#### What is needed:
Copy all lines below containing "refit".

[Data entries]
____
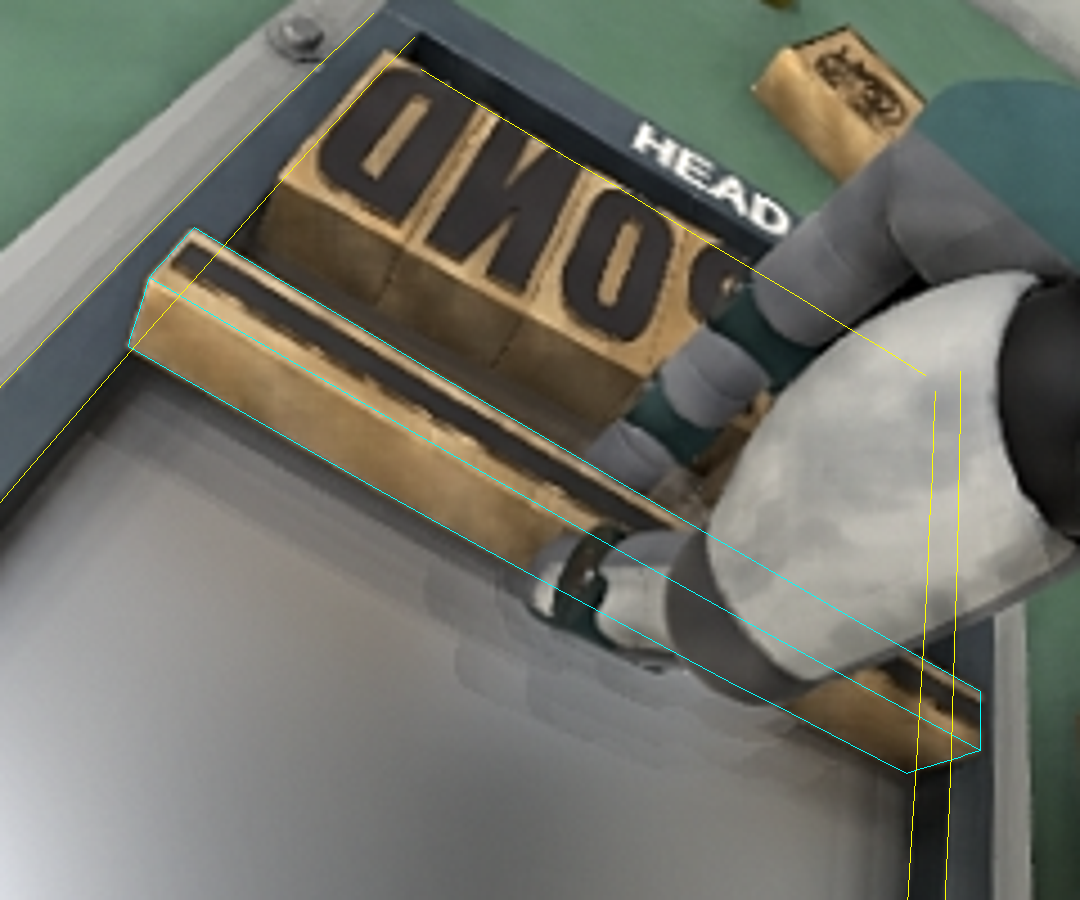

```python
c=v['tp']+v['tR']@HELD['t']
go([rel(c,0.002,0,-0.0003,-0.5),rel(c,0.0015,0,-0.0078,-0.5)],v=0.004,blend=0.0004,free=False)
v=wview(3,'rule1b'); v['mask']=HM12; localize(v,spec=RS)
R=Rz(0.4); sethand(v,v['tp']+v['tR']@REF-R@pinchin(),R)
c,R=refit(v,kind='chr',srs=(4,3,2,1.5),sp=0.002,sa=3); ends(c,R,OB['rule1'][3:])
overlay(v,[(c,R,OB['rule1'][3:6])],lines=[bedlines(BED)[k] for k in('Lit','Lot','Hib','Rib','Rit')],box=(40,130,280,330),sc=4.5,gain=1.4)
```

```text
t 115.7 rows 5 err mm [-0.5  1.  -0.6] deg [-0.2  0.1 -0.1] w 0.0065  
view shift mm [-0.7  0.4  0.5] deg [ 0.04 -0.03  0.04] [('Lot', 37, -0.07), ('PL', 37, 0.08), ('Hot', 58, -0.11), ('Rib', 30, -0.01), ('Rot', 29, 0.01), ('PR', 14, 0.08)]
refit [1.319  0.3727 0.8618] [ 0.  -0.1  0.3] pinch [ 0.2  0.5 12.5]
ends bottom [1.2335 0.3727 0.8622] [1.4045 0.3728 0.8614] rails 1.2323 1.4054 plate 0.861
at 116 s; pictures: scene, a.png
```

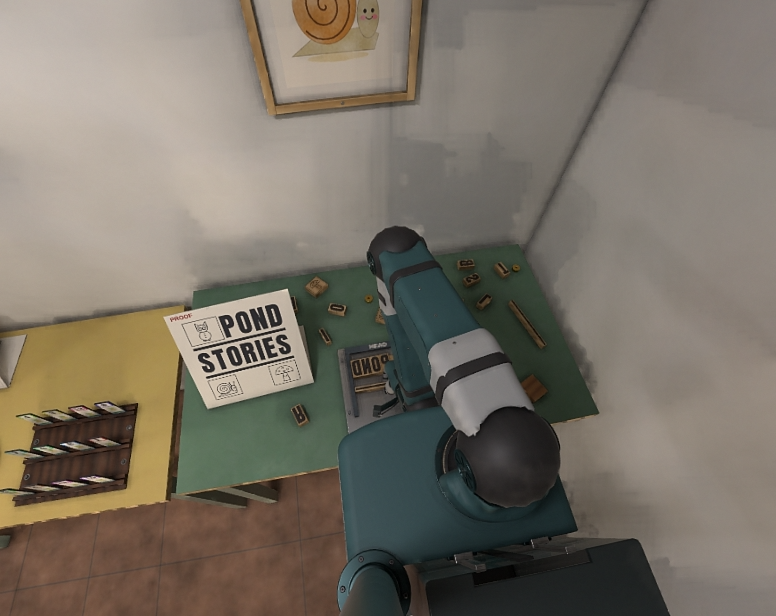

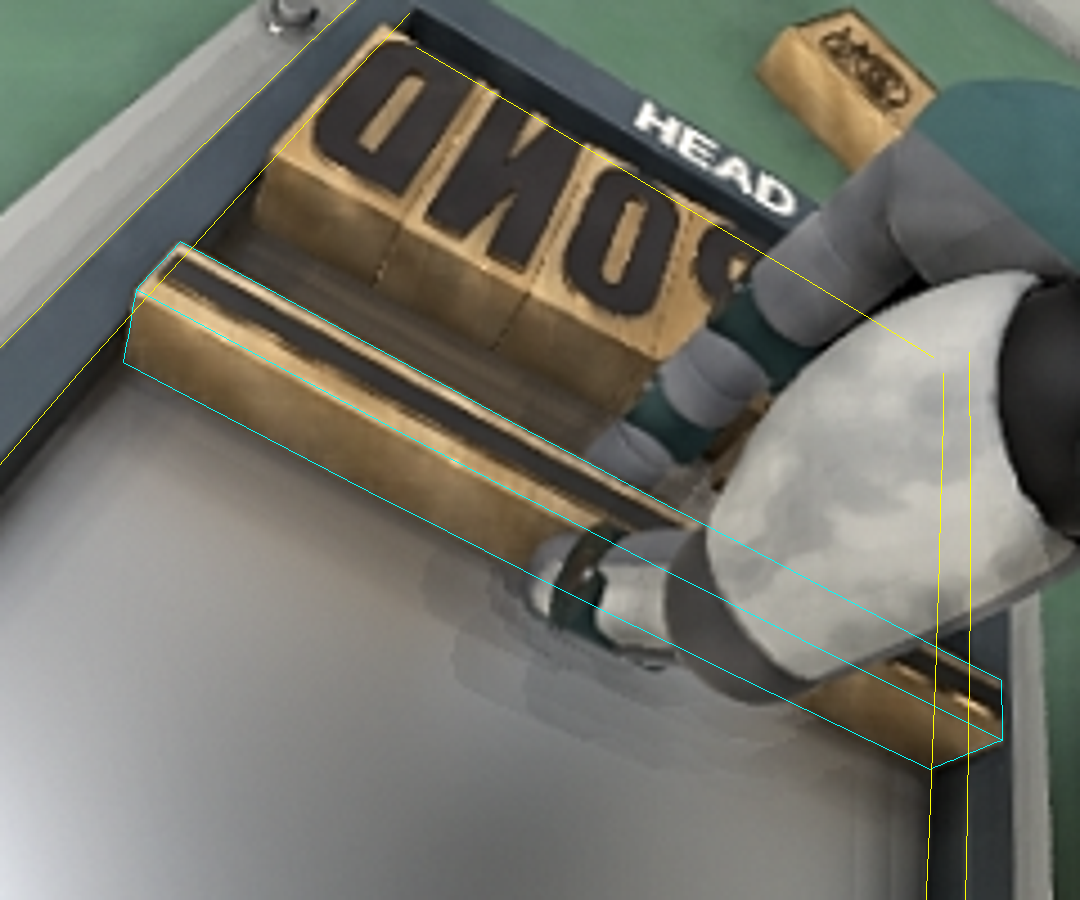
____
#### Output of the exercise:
c,R=refit(v,kind='chr',srs=(4,3,2,1.5),sp=0.002,sa=3); ends(c,R,OB['rule1'][3:])
refit [1.319  0.3727 0.8618] [ 0.  -0.1  0.3] pinch [ 0.2  0.5 12.5]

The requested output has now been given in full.